10 AM $27,447 PLEDGED! MANY, MANY THANKS!

What The Cerebus Archive is "All About"  A SERIES OF POSTS ON THE LAST DAY OF CAN5 BY DAVE SIM

Please feel free to post comments and questions. I'll be checking back on each of these posts through the day.

The biggest priority -- and the most difficult problem to solve -- is how to get 1) the CEREBUS artwork and 2)  the artist most influenced by CEREBUS in any given age -- after I'm dead -- together.

The best way for any artist to improve, when they are heavily influenced by another artist, is through access to that artist's original artwork.  There are things you can see in the original that you really can't see any other way.

A good illustration of this is the relationship between Alex Raymond and Al Williamson.  They met only once, in 1948, when Williamson went to see Raymond at his studio/home in Stamford CT.  Williamson brought samples of his own comic-book work and Raymond would have seen that, by 1948, Williamson was 1) hopelessly infatuated with Raymond's FLASH GORDON work and 2) as good as Raymond himself working in that style.

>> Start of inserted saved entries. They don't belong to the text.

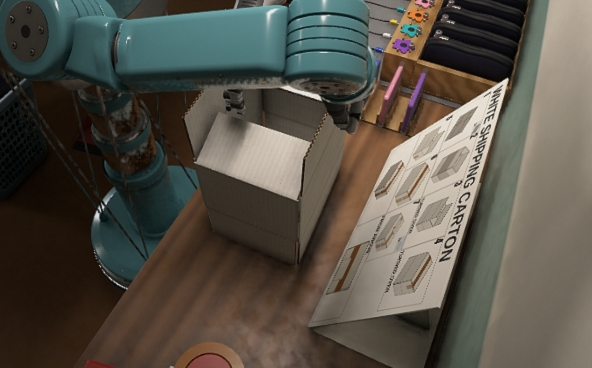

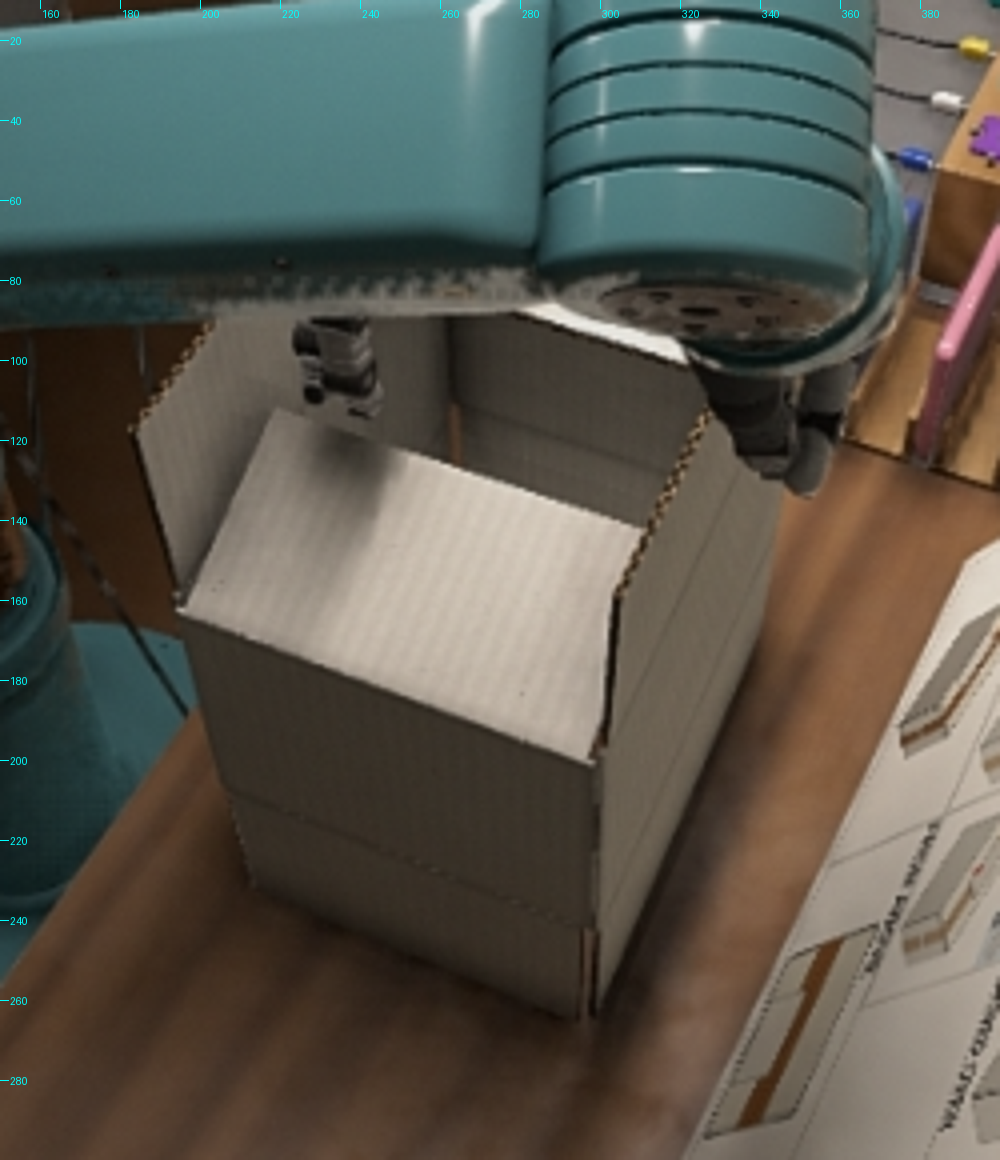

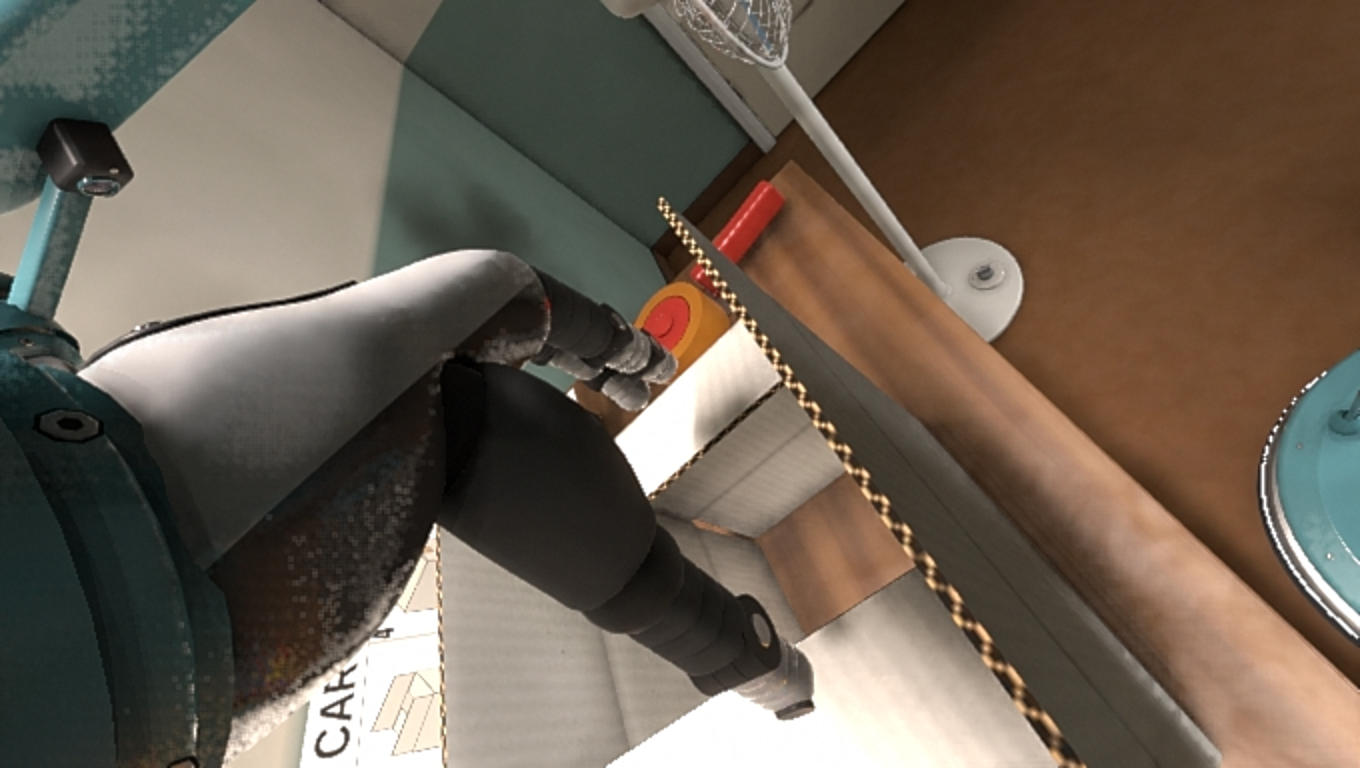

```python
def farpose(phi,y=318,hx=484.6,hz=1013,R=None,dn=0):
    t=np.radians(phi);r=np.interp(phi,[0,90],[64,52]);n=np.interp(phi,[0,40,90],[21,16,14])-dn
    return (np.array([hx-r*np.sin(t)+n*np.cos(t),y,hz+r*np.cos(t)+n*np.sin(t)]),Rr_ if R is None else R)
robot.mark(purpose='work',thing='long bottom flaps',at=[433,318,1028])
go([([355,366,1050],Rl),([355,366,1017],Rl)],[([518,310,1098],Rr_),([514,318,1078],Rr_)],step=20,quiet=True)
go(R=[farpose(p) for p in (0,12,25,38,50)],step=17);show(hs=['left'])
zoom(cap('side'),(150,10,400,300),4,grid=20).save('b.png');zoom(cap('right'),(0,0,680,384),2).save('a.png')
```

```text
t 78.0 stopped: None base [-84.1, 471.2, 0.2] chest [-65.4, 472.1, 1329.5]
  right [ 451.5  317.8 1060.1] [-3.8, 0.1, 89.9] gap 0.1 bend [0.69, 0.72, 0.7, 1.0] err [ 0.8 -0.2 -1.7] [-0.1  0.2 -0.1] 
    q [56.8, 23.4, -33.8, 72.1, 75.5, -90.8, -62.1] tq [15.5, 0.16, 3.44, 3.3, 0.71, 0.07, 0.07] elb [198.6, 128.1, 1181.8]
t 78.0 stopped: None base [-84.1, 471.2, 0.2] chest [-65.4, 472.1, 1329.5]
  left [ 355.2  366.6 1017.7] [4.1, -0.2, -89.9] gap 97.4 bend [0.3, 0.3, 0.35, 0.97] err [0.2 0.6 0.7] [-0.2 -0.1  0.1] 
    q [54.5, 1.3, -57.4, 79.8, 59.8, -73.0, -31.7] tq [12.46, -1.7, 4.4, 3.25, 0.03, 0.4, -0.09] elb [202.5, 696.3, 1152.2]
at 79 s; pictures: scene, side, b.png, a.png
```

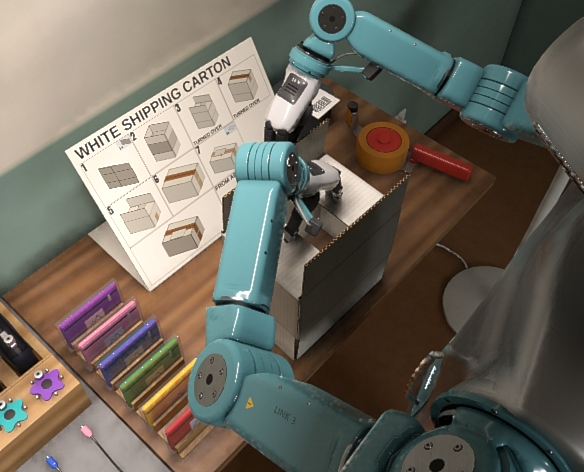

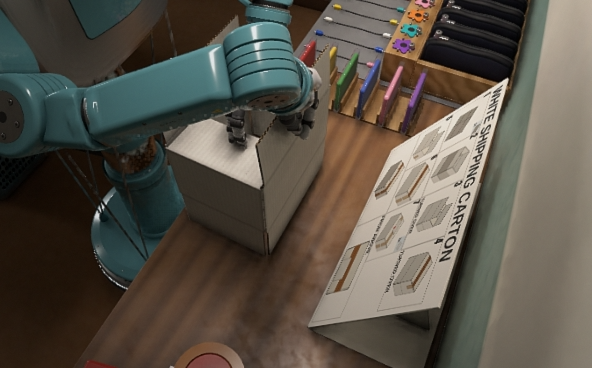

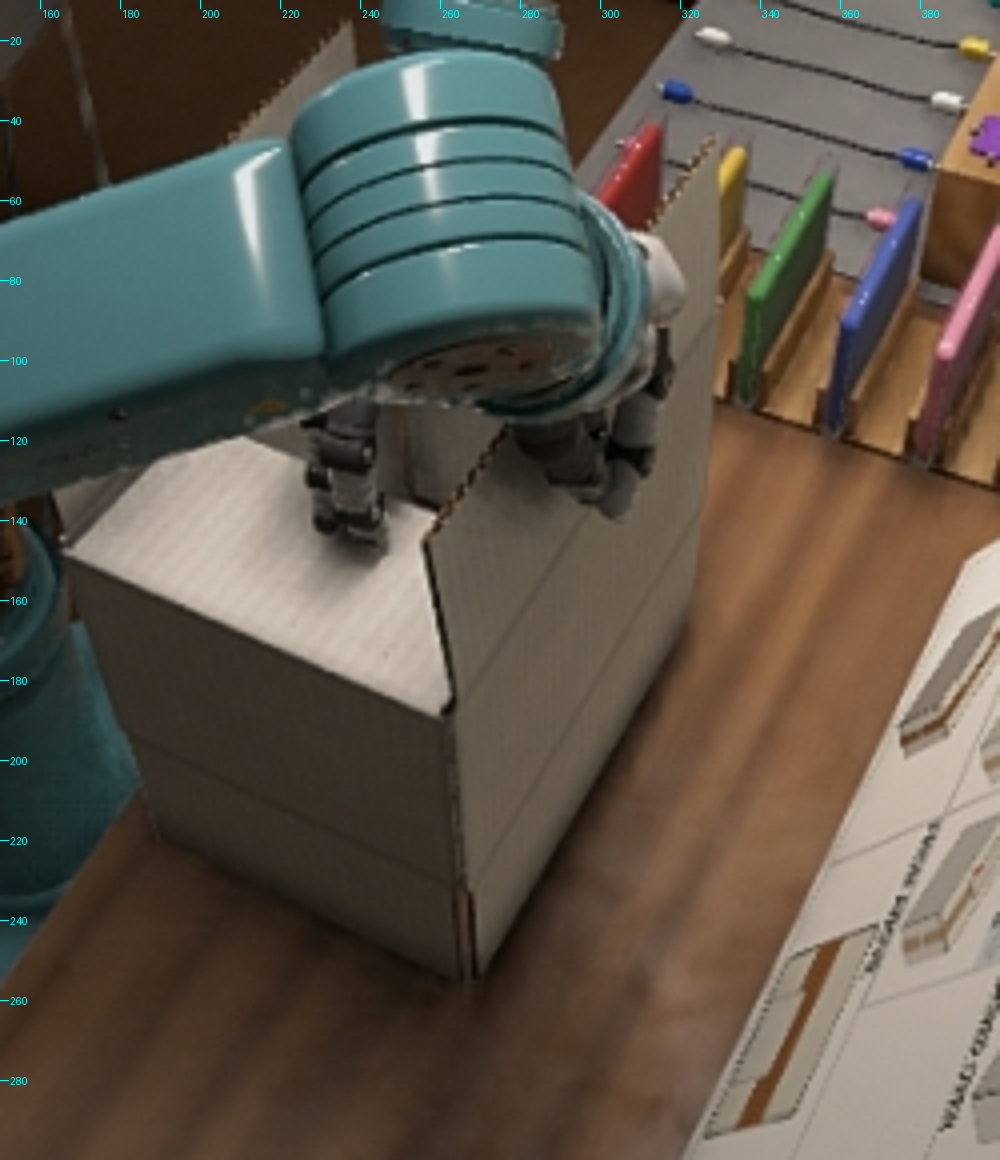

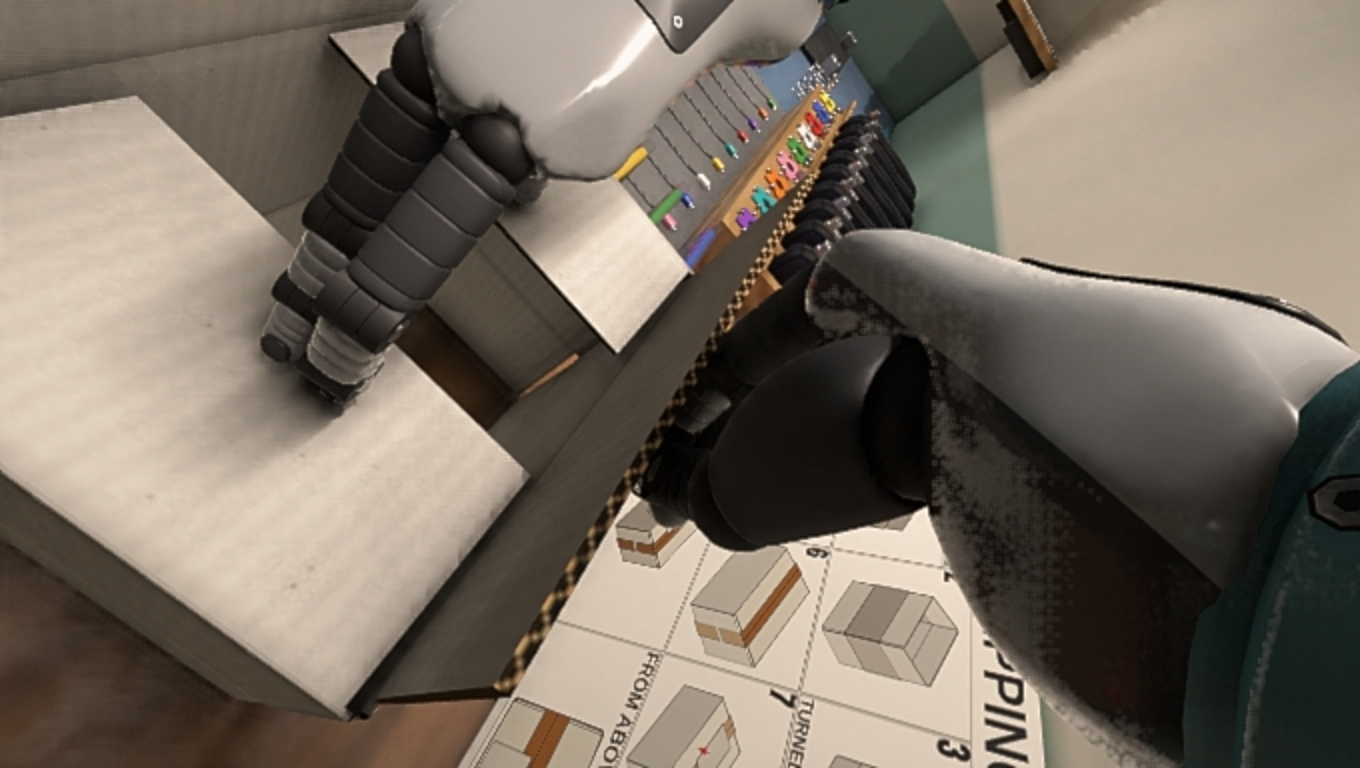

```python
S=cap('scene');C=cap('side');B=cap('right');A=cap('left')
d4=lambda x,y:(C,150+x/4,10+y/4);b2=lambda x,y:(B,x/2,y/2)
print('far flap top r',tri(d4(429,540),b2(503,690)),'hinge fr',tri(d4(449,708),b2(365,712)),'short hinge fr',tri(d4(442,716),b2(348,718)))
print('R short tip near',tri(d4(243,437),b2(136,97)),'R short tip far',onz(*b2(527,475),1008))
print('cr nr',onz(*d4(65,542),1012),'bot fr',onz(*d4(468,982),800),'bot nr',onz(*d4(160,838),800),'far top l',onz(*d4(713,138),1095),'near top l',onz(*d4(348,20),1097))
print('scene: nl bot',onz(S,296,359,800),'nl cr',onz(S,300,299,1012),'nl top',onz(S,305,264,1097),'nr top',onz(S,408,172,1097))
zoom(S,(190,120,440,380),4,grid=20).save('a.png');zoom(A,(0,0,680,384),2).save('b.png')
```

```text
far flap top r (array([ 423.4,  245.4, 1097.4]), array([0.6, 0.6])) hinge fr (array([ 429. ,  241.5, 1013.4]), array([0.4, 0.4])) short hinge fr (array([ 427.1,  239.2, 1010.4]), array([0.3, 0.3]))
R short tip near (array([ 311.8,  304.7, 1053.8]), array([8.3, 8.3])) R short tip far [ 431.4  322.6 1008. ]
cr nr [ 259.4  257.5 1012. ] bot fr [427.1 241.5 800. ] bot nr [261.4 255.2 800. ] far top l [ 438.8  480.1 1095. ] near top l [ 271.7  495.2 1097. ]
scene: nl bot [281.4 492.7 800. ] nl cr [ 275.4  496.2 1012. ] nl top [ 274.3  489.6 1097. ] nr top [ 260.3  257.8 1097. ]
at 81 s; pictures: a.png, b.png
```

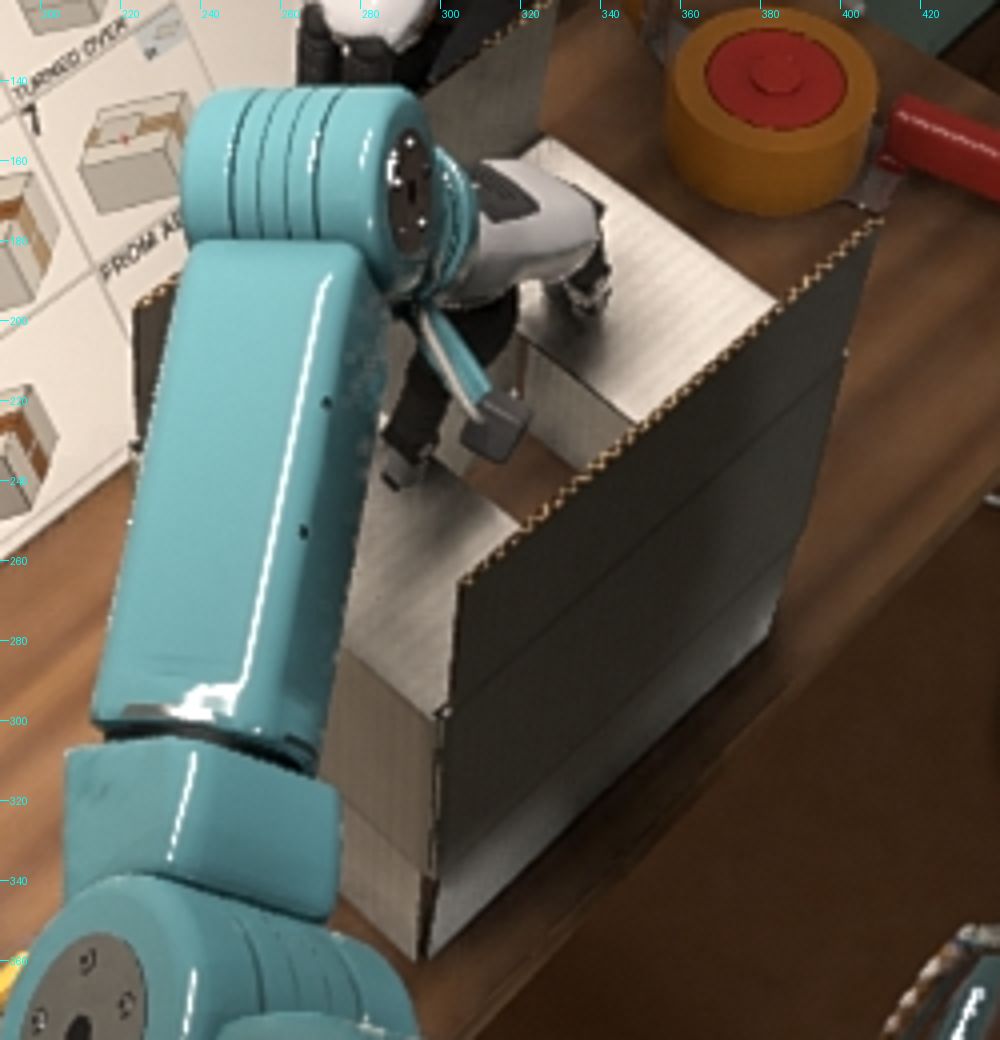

Raymond's palatial home must have been stuffed to the rafters with his original artwork. Ten years of FLASH GORDON and two years of RIP KIRBY.  The absolute best thing he could have done -- artist to artist -- was to give Williamson access to his original artwork and a drawing board where he could sit and study it while pencilling and inking on his own.

 Logistically, there was no way for that to happen.  Our society wasn't -- and isn't -- set up that way.

MY goal isn't to rearrange society, but it IS to create one small corner of it that does function that way. To make the Off-White House the place where that happens.

Artist A - Alex Raymond. Artist AA - Al Williamson

Call me "A". Call Gerhard "B". Call him/her -- the unknown artist -- either "AA" (primarily influenced by my artwork) or "BB" (primarily influenced by Gerhard's artwork) or "AABB" (influenced equally by both of us).